Evaluating the Addition of Total Androgen Suppression to Radiation versus Radiation Alone for Locally Advanced Prostate Cancer
Evaluating the Addition of Total Androgen Suppression to Radiation versus Radiation Alone for Locally Advanced Prostate Cancer
Published: October 2008
Introduction
The combination of androgen suppression and radiation is becoming the standard treatment for men with locally advanced adenocarcinoma of the prostate.This article will outline the rationale, clinical studies supporting its use, toxicity, and cost associated with the use of combination androgen suppression and radiation in the treatment of men with locally advanced adenocarcinoma of the prostate.
Rationale for Androgen Blockade in Prostate Cancer
Androgens regulate the growth and synthetic activity of the prostate gland.
Testosterone, the primary circulating androgen, is converted to its active form, alphadihydrotestosterone, by 5-alpha-reductase, and forms a complex with the dihydrotestosterone-binding domain of the androgen receptor. This complex then alters the structure of the DNA-binding domain allowing it to reversibly bind DNA sequences and androgen response elements in promoter or enhancer regions of androgenregulated genes. This response can be manifested as stimulation of cell division, inhibition of apoptosis, or cellular differentiation.
Androgen deprivation is one of the oldest treatments for adenocarcinoma of the prostate. Huggins won the 1966 Nobel Prize for Physiology and Medicine for reporting on the effects of androgen deprivation in men with adenocarcinoma of the prostate.1,2 Three effects have been noted when androgen deprivation is combined with radiation in the treatment of adenocarcinoma of the prostate:
• Androgen deprivation will result in tumor volume reduction that could enhance the response of radiation by decreasing the total number of viable clonogens.

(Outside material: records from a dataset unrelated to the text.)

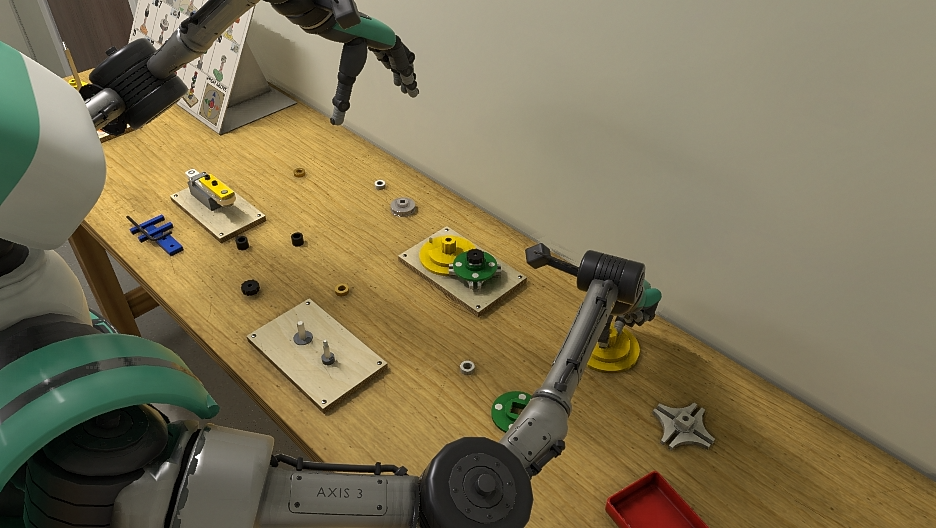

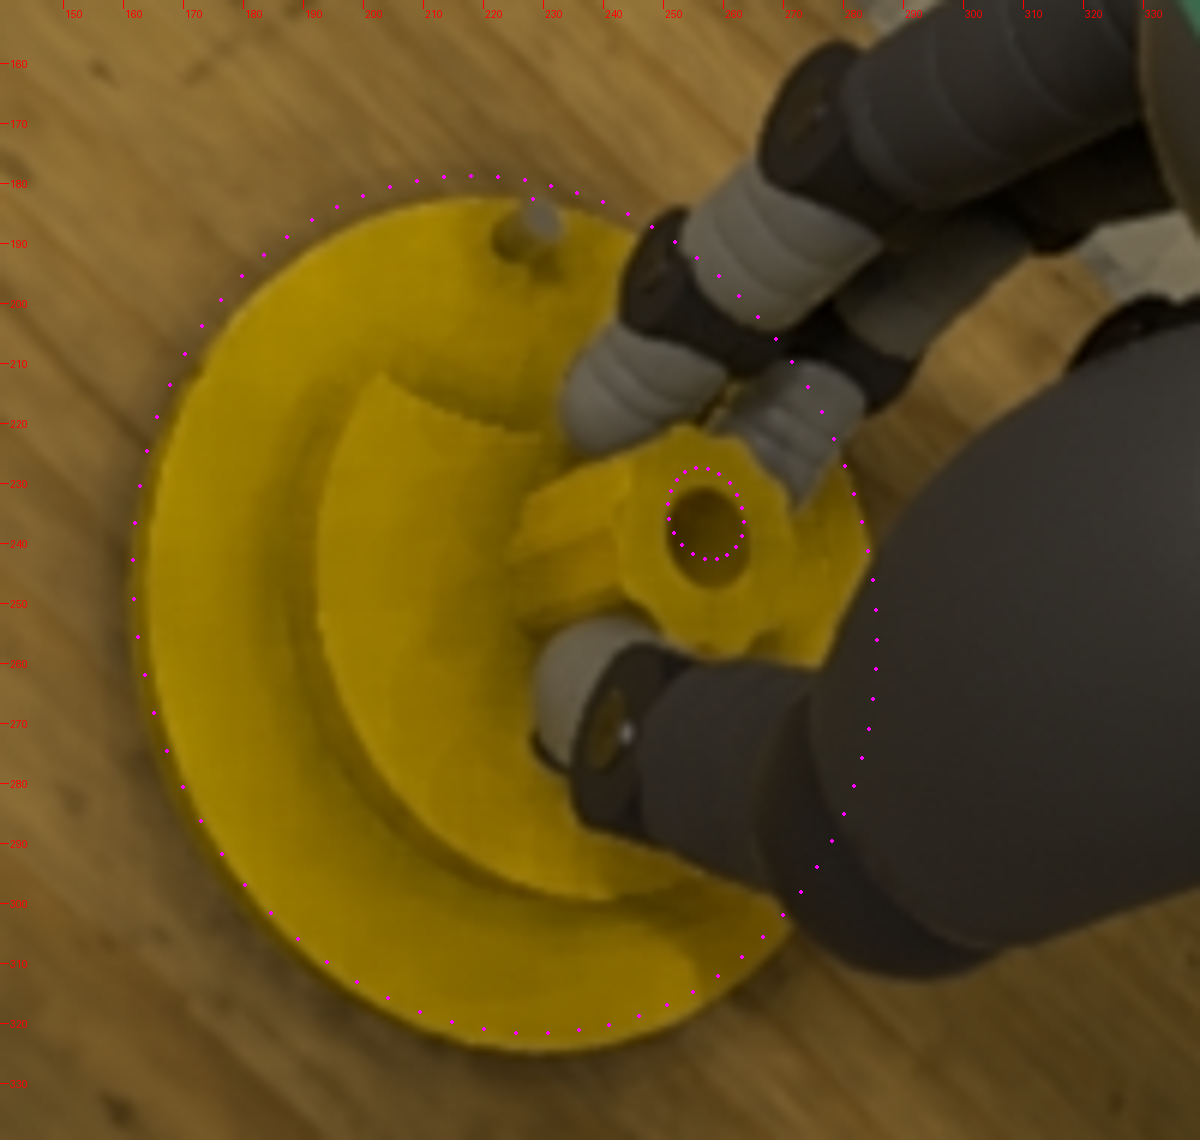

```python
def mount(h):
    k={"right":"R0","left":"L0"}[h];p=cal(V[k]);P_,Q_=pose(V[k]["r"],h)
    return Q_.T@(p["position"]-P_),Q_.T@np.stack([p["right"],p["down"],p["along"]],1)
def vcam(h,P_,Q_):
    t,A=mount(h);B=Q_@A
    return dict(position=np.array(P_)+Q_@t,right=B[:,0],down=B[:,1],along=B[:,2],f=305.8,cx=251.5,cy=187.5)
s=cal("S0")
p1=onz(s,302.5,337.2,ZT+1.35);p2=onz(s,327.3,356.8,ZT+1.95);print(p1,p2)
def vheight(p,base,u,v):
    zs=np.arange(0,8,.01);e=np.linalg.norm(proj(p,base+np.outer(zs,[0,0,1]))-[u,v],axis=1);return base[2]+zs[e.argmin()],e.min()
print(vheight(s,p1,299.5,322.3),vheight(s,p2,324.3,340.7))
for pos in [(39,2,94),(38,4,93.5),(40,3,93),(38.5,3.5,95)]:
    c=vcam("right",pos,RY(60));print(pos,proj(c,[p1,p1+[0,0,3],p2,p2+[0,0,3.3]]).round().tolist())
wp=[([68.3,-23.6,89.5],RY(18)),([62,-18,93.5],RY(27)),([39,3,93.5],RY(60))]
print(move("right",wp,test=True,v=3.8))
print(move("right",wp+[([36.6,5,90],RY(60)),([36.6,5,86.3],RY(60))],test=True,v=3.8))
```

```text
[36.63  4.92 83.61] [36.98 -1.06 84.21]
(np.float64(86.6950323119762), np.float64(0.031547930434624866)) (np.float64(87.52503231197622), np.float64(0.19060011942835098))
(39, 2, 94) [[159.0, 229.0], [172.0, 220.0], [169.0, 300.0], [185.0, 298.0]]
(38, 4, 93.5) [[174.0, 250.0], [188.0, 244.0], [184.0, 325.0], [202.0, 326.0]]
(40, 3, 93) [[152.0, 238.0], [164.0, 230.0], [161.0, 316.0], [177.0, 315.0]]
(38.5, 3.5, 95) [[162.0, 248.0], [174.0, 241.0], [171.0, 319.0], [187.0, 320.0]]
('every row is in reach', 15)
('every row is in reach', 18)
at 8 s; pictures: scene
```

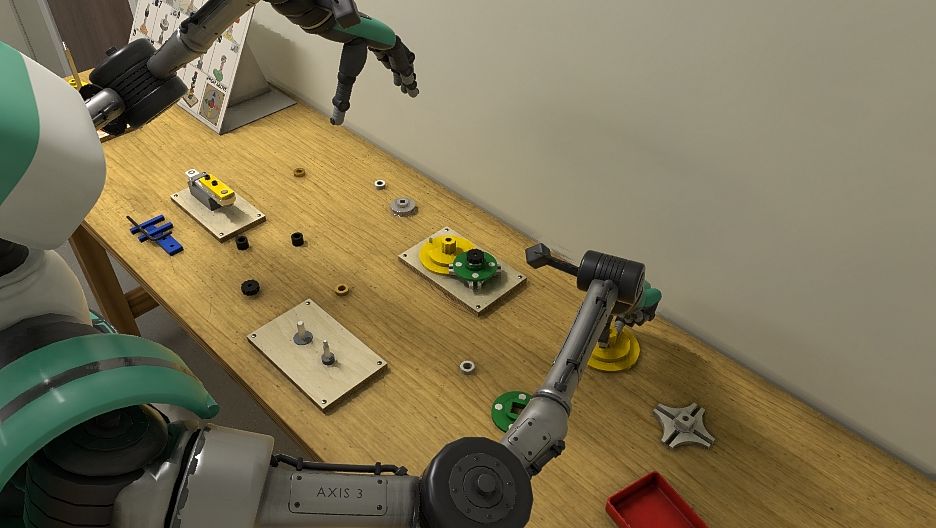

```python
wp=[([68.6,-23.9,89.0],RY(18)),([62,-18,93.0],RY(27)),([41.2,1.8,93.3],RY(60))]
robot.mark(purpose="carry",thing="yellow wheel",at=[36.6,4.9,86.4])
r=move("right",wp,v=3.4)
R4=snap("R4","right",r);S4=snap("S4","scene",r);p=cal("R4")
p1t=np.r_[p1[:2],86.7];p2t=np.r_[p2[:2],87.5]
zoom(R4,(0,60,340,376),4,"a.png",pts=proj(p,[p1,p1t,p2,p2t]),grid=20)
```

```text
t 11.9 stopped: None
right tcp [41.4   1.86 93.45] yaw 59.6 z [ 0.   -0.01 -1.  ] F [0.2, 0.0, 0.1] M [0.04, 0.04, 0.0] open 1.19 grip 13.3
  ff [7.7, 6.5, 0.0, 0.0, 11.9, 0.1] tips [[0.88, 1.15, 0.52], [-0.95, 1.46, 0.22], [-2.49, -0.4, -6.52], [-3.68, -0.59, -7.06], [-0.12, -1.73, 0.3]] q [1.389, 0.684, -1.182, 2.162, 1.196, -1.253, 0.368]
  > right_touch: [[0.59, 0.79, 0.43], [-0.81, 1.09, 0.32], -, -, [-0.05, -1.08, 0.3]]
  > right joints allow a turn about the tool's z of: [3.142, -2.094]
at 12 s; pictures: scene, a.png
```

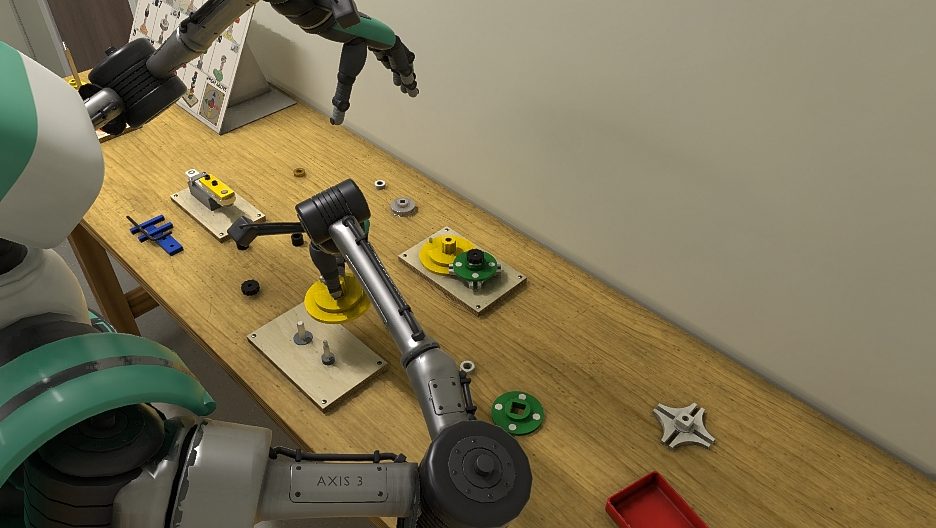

• Androgen deprivation may eradicate tumor deposits outside of the radiation field.
• A supra-additive apoptotic effect has been reported in a human prostate cancer cell line when androgen ablation precedes a single fraction of radiation treatment by three days.3
Clinical Trials Evaluating Androgen Deprivation in Patients with Prostate Cancer
The Radiation Therapy Oncology Group (RTOG) has published numerous clinical trials investigating the addition of androgen suppression to radiation in the treatment of locally advanced prostate cancer. RTOG 75–06 was one of the first trials reporting on a possible survival benefit from the use of androgen suppression with radiation.4,5 This trial was designed to compare pelvic irradiation followed by a boost to the prostate with pelvic and periaortic irradiation followed by a boost to the prostate in the treatment of patients with clinical stage C adenocarcinoma with or without pelvic lymph node metastases, or patients with stage A2 and B disease with pelvic lymph node involvement. Patients were not randomized or stratified based upon hormone use, which could be either estrogen and/or orchiectomy. A disproportionally higher percentage of patients receiving hormone use had unfavorable lesions, but it appeared that hormones counteracted the effect of a higher proportion of histologically unfavorable lesions.5 A trend toward improved local control was also noted in patients receiving hormone therapy. Future RTOG clinical trials incorporating androgen suppression as a cytoreductive agent were designed based upon the results of RTOG 75–06.
RTOG 83–07, a phase II clinical trial,was designed to compare the efficacy and toxicity of megestrol acetate with diethylstilbestrol (DES). Hormones were given two months prior to and during radiation in the treatment of patients with bulky stage B (T2B) or Stage C (T3) adenocarcinoma.6 Patients received 44–46 Gray (Gy) to the regional lymphatics followed by a boost of 20–25Gy to the prostate target in 1.8–2.0Gy fractions. DES produced a statistically significant greater median decrease in testosterone compared with megestrol acetate; however, no difference was noted in primary tumor clearance at two years between study arms. Loco-regional recurrence was also comparable between arms at 16% versus 21% at seven years for megestrol acetate and DES respectively, with the rate of distant metastasis also not statistically different between the two arms. Because a clear-cut superiority was not documented between either drug, the RTOG became interested in using a luteinizing hormone-releasing hormone (LHRH), goserelin, and an anti-androgen, flutamide.